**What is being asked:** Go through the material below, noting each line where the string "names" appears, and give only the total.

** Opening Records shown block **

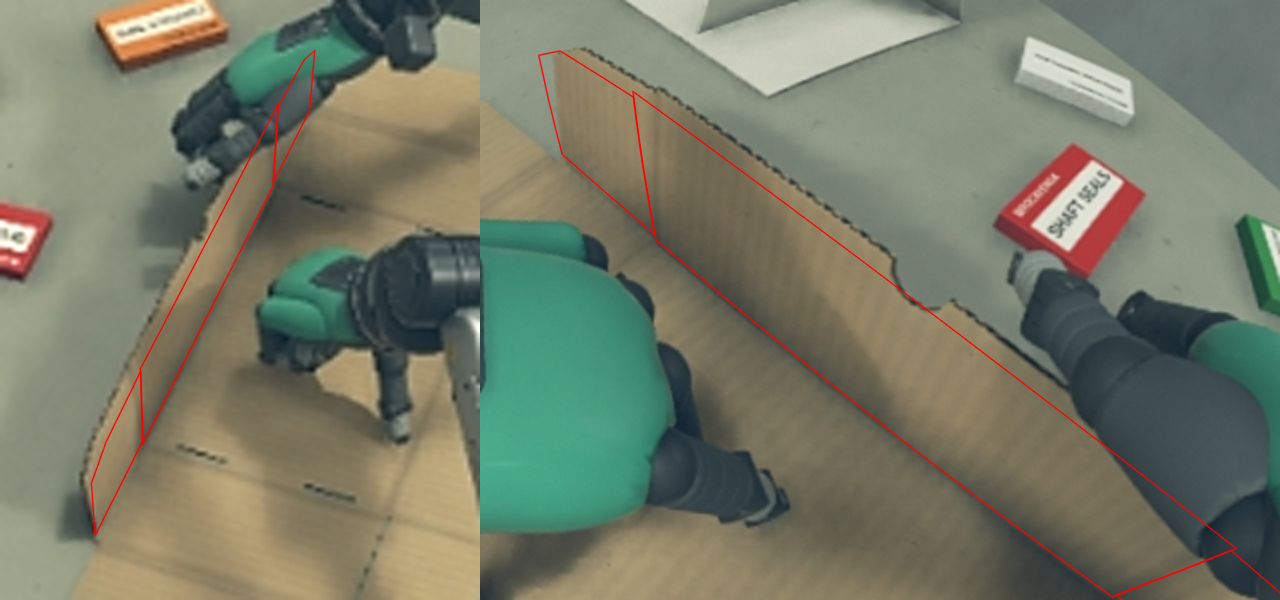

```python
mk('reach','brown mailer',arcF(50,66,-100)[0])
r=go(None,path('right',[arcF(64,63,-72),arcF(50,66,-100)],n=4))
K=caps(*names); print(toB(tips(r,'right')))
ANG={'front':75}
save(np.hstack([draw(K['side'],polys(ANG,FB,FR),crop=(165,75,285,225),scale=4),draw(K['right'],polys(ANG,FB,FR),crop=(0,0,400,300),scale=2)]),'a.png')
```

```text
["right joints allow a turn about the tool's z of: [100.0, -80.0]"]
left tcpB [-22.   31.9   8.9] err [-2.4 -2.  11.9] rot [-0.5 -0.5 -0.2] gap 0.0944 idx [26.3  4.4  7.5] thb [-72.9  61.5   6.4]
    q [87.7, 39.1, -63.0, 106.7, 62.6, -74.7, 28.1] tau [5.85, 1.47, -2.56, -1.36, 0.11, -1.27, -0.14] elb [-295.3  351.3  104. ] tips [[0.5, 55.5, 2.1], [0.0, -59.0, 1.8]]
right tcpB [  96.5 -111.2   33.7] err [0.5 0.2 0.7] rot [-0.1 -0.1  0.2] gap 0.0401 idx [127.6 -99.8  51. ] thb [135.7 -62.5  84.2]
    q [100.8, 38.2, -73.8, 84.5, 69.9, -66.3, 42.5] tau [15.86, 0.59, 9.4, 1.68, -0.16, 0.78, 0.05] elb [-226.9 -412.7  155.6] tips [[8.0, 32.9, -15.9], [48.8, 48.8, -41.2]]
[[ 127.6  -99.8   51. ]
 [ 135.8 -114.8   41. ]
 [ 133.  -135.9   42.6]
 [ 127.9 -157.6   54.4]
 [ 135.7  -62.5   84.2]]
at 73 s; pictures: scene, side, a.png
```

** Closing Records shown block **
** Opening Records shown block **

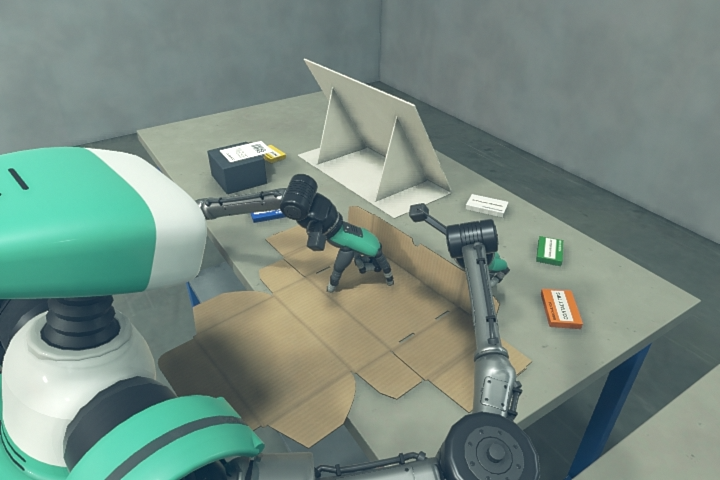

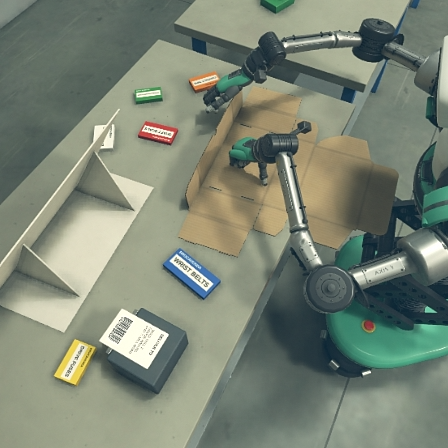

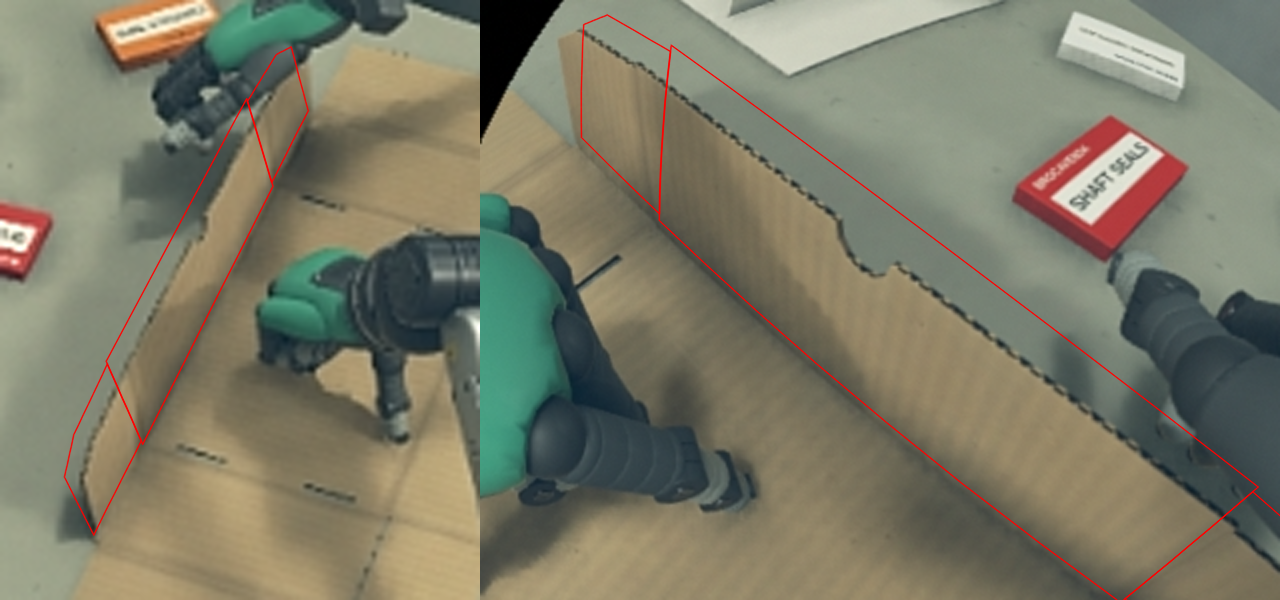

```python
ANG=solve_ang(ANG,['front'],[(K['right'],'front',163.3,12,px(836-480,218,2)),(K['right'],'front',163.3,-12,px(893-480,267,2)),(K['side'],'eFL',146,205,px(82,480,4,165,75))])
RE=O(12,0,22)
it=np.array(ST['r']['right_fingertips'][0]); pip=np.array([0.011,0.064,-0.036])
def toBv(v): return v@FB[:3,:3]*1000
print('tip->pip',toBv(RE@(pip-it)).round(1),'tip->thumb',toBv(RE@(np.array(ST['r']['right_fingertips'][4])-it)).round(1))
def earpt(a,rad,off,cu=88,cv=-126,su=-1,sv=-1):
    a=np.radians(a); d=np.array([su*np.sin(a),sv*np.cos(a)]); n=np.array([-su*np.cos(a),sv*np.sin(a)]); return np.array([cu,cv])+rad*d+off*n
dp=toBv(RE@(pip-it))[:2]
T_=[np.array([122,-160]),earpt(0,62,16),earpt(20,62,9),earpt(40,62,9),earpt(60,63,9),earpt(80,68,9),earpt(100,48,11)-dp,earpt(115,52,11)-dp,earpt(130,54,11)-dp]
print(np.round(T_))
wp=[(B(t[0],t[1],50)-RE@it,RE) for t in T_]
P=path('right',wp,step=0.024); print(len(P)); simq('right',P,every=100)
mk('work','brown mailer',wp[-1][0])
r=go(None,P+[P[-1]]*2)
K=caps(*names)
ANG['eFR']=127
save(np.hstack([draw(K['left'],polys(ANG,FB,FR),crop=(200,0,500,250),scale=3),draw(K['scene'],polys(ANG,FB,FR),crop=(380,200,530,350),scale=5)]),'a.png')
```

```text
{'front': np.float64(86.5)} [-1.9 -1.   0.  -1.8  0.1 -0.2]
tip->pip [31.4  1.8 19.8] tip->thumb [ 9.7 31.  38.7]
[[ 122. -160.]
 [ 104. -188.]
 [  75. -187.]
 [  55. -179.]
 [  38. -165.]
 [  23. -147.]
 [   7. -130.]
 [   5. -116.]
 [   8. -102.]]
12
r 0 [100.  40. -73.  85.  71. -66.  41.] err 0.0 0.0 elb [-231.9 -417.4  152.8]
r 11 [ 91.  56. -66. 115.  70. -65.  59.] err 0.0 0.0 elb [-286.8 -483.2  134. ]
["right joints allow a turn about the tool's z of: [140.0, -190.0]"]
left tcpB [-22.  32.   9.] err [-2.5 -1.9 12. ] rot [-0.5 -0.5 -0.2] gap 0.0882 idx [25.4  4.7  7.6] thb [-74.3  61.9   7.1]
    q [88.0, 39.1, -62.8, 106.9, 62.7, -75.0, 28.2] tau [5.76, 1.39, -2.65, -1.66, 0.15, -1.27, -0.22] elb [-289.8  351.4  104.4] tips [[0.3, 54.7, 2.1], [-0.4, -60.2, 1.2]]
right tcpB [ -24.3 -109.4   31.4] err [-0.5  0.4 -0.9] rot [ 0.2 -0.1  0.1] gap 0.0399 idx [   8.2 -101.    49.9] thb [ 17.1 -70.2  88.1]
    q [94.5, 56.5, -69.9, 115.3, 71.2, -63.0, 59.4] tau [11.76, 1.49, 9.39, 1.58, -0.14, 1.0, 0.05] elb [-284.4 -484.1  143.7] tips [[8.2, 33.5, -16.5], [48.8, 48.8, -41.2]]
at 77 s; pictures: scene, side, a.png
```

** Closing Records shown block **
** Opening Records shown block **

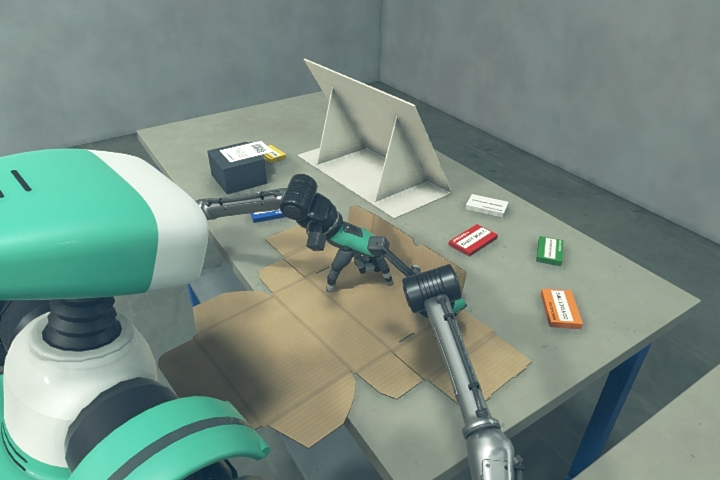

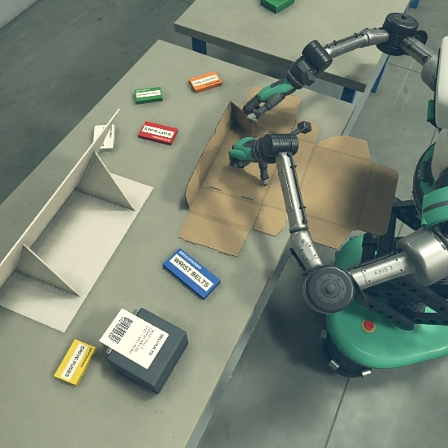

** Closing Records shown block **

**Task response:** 2